Islamic State, in a statement on its Amaq news agency, said the attack targeted British, Swedish and Afghan government institutions. Save the Children was founded in Britain, and a Swedish aid group office and a building of the Afghan Department of Women’s Affairs are near the compound.

The attack underlines how difficult operating in Afghanistan has become for humanitarian aid groups, which have faced heavy pressure from armed groups and kidnappers. In 2017, a total of 17 aid workers were killed and 32 injured in the country.

“OUTRAGEOUS”

Save the Children, which says it reaches almost 1.4 million children in Afghanistan, said that for the moment it had closed its offices in Afghanistan. It has operated in Afghanistan since 1976, working in eight provinces as well as in three others through partnership agreements.

“We are shocked and appalled at the violence carried out against our staff in Afghanistan, who are dedicated humanitarians, committed to improving the lives and wellbeing of millions of children across the country,” Save the Children International CEO Helle Thorning-Schmidt said in a statement.

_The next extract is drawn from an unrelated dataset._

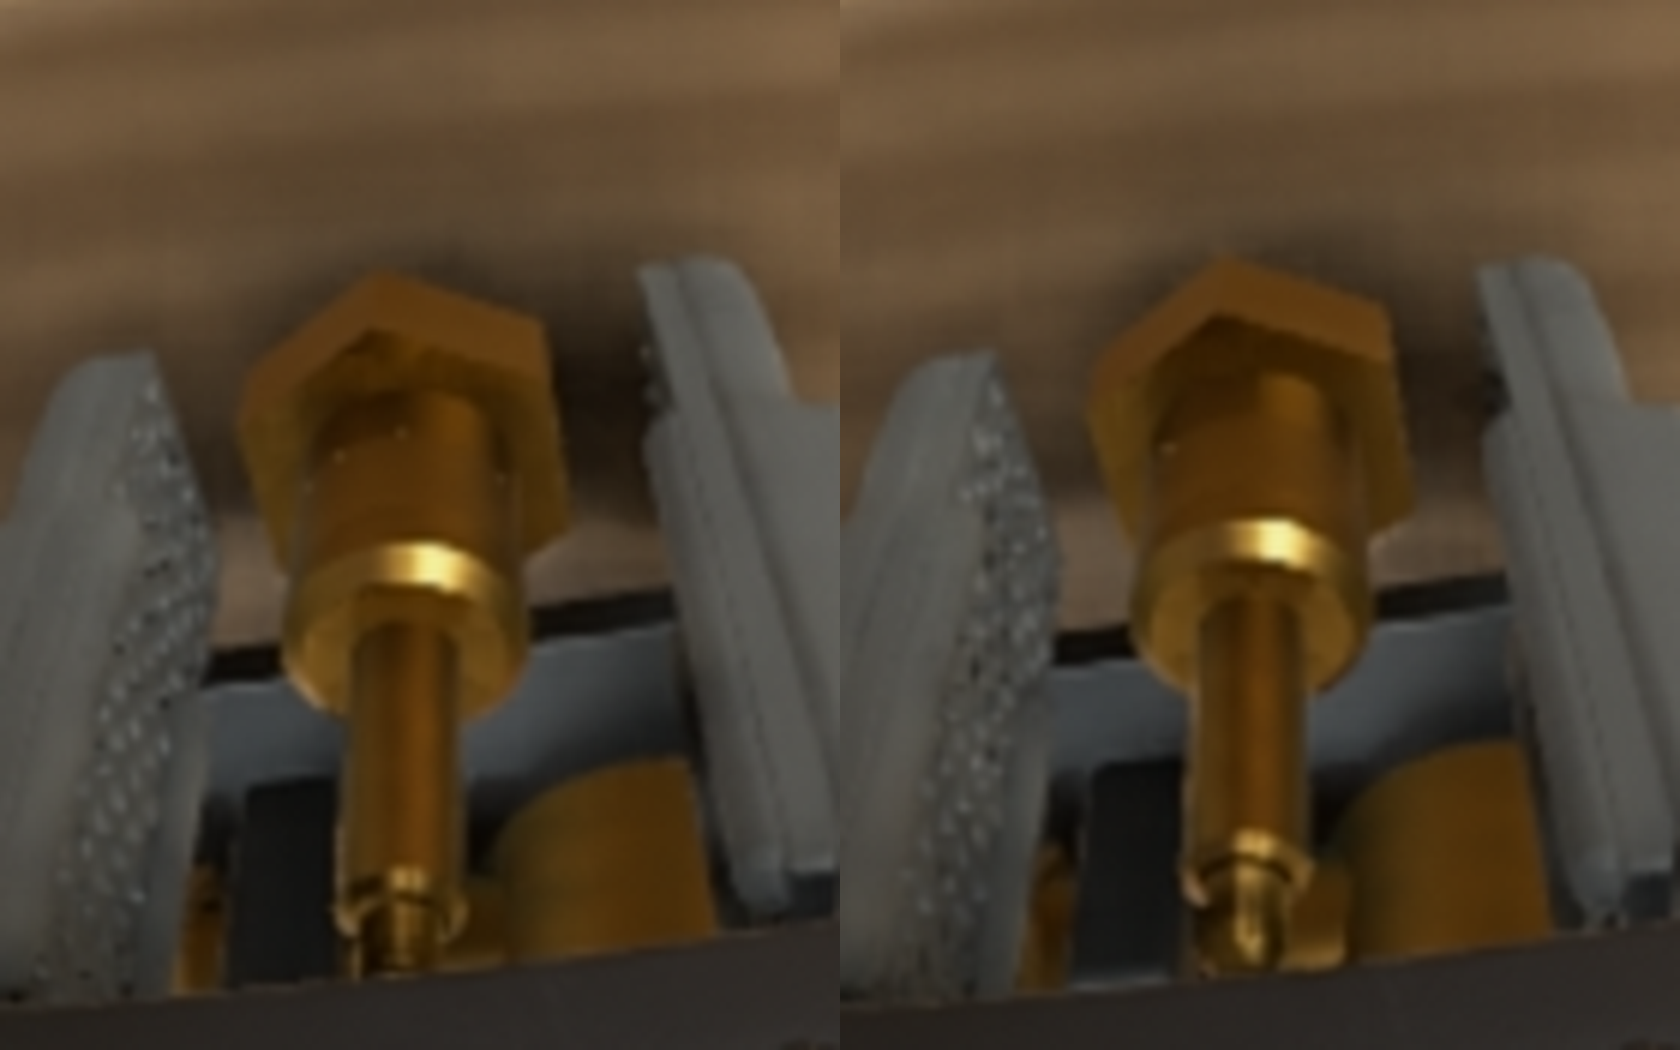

“We have temporarily suspended our operations across the country following today’s events. However, we remain fully committed to helping the most deprived children of Afghanistan.”

In October, the Red Cross said it was drastically reducing operations in Afghanistan following attacks that killed seven of its staff.

“An attack against an organization that helps children is outrageous. Civilians and aid workers must not be targeted,” said Monica Zanarelli, head of the Red Cross delegation in Afghanistan, in response to Wednesday’s attack.

“Increased violence has made operating in Afghanistan increasingly difficult for many organizations.”

President Ashraf Ghani, whose government has been under heavy pressure to improve security, also condemned the attack in a statement in which he called on neighboring countries not to help militant groups.

Jalalabad is the capital of Nangarhar province on the porous border with Pakistan. Nangarhar has become a bastion of Islamic State, which has grown into one of Afghanistan’s most dangerous militant groups since it appeared around the beginning of 2015.

Backed by intensive U.S. air strikes, Afghan forces have claimed growing success against the Taliban and other militant groups, including Islamic State. But militant attacks on civilian targets have continued, causing heavy casualties.

The attack in Jalalabad occurred just days after Taliban militants raided the Hotel Intercontinental in the capital, Kabul, killing at least 20 people, including 13 foreigners.